Personally, I love the ad campaign, but I don’t love the subsequent experience I have in the theater. I feel no connection to the artists when I have to stare down 13 rows of disengaged audience members who are treating the theater like their personal Starbucks. I feel no connection to the artists when they’re engulfed by the sheer vastness of the performance hall. I feel no connection to the artists when I feel like I’m in third class on the Titanic just because I didn’t have more than a Jackson to drop on a ticket. Critics of NYCB’s new ad campaign worried about how showing dancers without fake eyelashes and tiaras would destroy some of the magic? How about sitting near an upper-level restroom where you can hear the toilet backing up mid-performance, or having to shield your eyes from the glare of the light grid?
I wouldn’t be getting long-winded about this had it just been an isolated incident, and I hate feeling so cranky over the idea that the arts are thriving to the point where a Saturday matinee for the City Ballet is so well sold (at least in the upper sections). But I felt the same thing at Nixon next door, and I feel the same way every time I have to qualify my argument that cheap seats to the opera and ballet exist—”but they’re up in K2.” How many friends I have brought or sent to a show only to have them leave disappointed because they felt excluded sitting up in Fourth Ring or Family Circle. How many of those same friends have been well satisfied with performances at Zankel Hall or Galapagos Art Space. Call me cranky. Call me elitist. Call me Eurotrash for saying that the houses of Germany and Austria have the upper hand for seating an average of 1500—over half of the Met’s seating capacity.

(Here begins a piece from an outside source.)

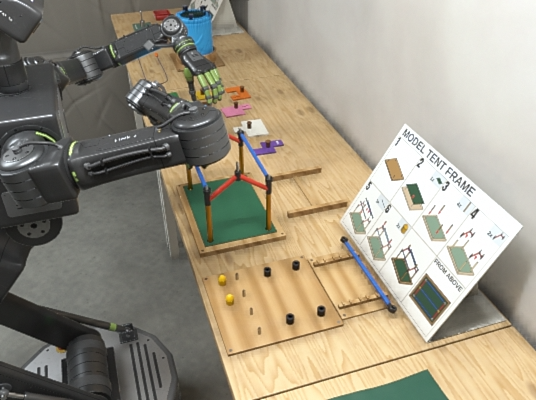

But I think we’re Morgan Spurlocking ourselves at the expense of the art and the enjoyment of the average concert- opera- or ballet-goer. A 2,500-seat theater isn’t the place to showcase a pas-de-deux set to chamber music by Arvo Pärt, and a 4,000-seat theater doesn’t really suit a radically intimate opera by John Adams. It pleases the big-ticket (no pun intended) buyers on orchestra and first ring/parterre level and ignores those sitting in the rafters.
And maybe I just have a very big case of the Fuck-Its, but I say tear it down like the Berlin Wall. I realize the Koch just underwent significant renovations (I guess the Tea Party is good for something?). I realize that did a huge improvement to the theater, particularly for New York City Opera’s residency. But fuck it. Cut the theater in half and put in a restaurant that doesn’t taste like hospital cafeteria fare. Move the administrative offices up from the basement—natural light will do a hell of a lot for employee morale. Or move all of the operations to a place that isn’t such a wasteland for everything besides theater. Because the alternative, as I saw it this afternoon, is our cultural center of the city lying in a hospital bed drinking two gallons of soda per day and going in for gastric bypass surgery. In this country, that kind of an alternative is an epidemic.